Après sa défaite en 2012, qu’il a admise sans barguigner, faut-il rappeler les nombreuses péripéties politiciennes qui l’ont conduit à vouloir jouer encore un rôle dans le parti dont il avait été l’emblématique incarnation ? Avec des manoeuvres que la lucidité ne guidait pas toujours et qui étaient inspirées par le souci de promouvoir ses affidés et ses inconditionnels. Ainsi on a attendu, à cause de lui, que François Baroin, durant un temps interminable, veuille bien se décider à dire non à la candidature présidentielle !

Convient-il aussi de faire le compte des multiples procédures judiciaires qui ont surgi de son quinquennat ou de ses suites, sur le plan national et international ? Que certaines aient abouti à des exonérations et d’autres à des condamnations ne rend pas moins insupportable ce triste inventaire que l’attitude générale de NS à l’égard des juges n’a pas amélioré. Ce n’est pas à lui seul que j’ai envie de jeter la pierre tant il a été conforté, dans ses postures critiquables, par une majorité à la fois politique et médiatique ignorante et peu regardante sur l’éthique publique.

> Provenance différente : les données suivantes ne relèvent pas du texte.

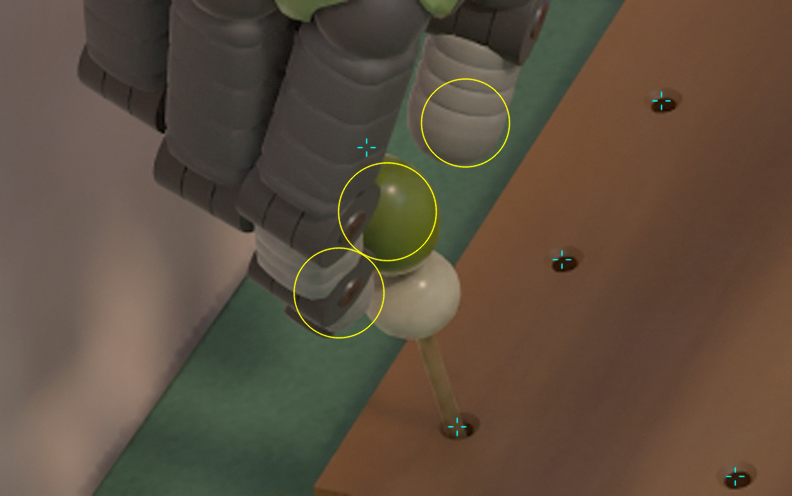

Sa défaite nette à la primaire organisée pour la droite et le centre, et la victoire éclatante de François Fillon, auraient pu laisser croire à un retrait de NS acceptant, une bonne fois pour toutes, les autres voies que son désir d’action lui proposait, avec la conséquence d’un désinvestissement de la politique.

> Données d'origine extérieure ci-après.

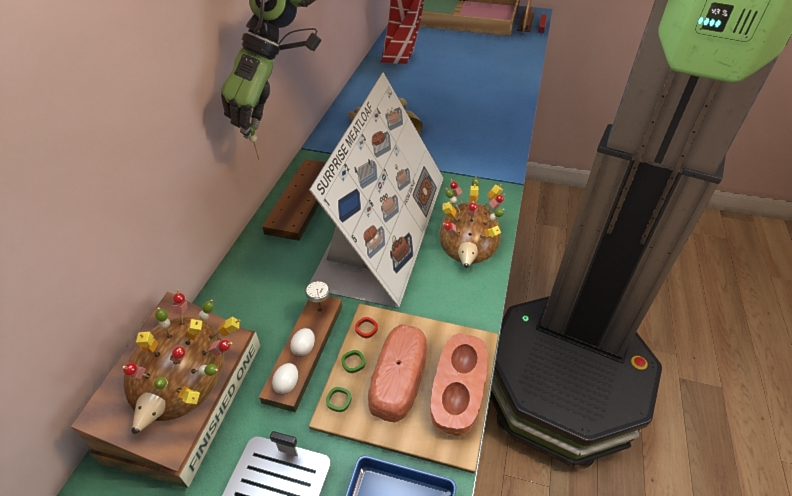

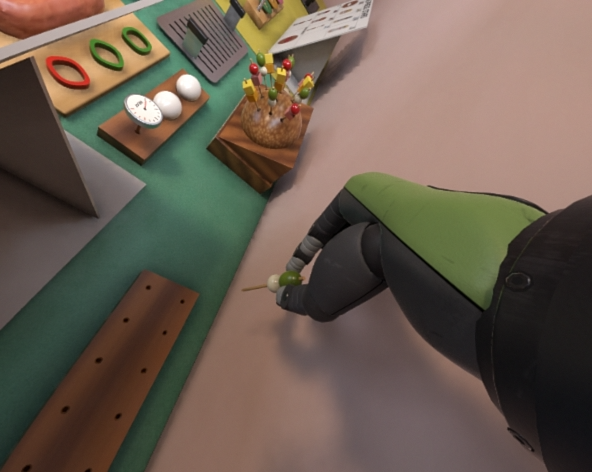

Ce fut le contraire. Pour le pire.

L’élection d’Emmanuel Macron, puis sa réélection, ont sans doute suscité chez l’ancien président, à cause aussi de son ressentiment pour sa déconfiture de la primaire, une obsession de peser sur le cours de la vie politique française grâce à l’influence réelle dont il se créditait et à la manipulation très habile dont le président usait pour le mettre en confiance et le persuader de son irremplaçable utilité.

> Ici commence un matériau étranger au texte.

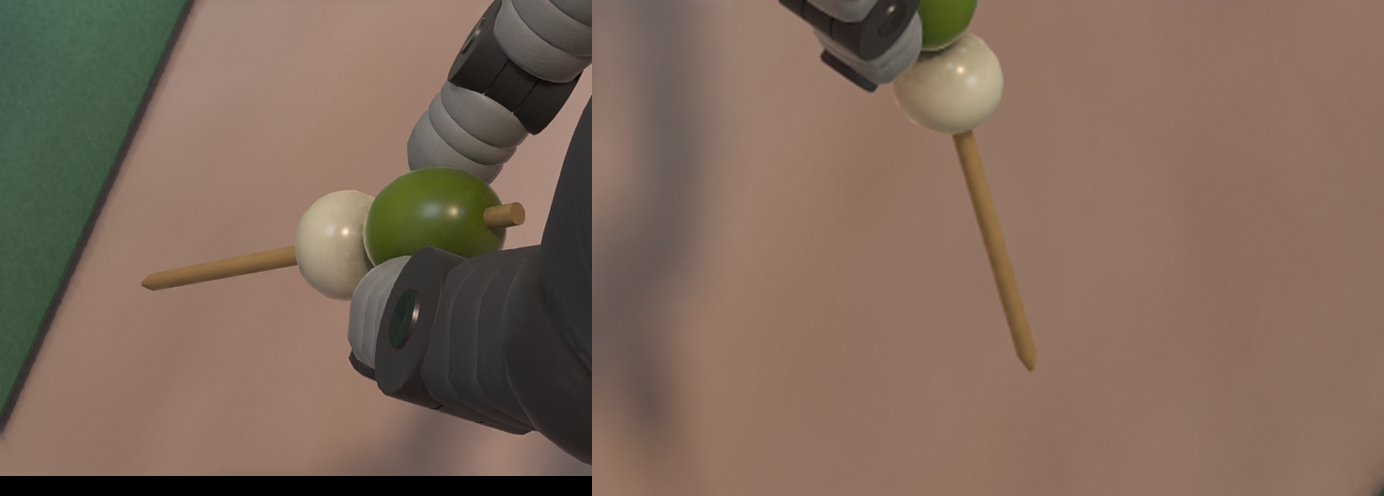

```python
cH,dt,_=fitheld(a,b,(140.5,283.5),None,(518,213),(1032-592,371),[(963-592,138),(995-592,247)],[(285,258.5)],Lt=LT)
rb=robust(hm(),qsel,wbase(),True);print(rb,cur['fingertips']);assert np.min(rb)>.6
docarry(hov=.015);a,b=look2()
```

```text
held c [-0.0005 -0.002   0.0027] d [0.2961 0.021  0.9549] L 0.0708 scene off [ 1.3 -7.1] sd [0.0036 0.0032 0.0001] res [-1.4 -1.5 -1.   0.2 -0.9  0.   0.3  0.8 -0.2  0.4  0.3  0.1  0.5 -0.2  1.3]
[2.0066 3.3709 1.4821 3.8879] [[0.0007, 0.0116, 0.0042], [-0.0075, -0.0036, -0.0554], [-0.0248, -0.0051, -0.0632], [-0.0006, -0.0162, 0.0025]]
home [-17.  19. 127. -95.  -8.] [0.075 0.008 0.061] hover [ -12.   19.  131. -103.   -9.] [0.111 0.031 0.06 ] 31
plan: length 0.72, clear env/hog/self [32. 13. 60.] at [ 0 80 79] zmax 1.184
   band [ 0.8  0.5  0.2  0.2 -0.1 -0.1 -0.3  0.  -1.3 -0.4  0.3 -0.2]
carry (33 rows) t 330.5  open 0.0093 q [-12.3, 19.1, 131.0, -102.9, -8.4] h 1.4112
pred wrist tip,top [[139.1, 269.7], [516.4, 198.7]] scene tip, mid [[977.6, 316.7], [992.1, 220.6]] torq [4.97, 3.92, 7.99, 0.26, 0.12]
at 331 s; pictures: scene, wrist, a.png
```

NS est allé ainsi au bout d’une logique de désaffection partisane, d’abandon et de traîtrise, manifestée par plusieurs épisodes et mise en oeuvre aussi bien au détriment de Valérie Pécresse que lors des dernières élections législatives, par des coups fourrés ultérieurs, par l’obsession de persuader son ancien camp de se dissoudre dans le macronisme et, enfin, par de médiocres tactiques favorisant l’ignominieux sort fait au sénateur Pierre Charon et validant la désertion de Rachida Dati.

Il a voulu détruire la droite qui l’avait banalisé et servir une cause qui l’a dégradé.

Cela fait tout de même beaucoup et il ne faut rien de moins aujourd’hui que la cécité de plus en plus rare d’une minorité exsangue de soutiens pour ne pas s’émouvoir de telles turpitudes politiques!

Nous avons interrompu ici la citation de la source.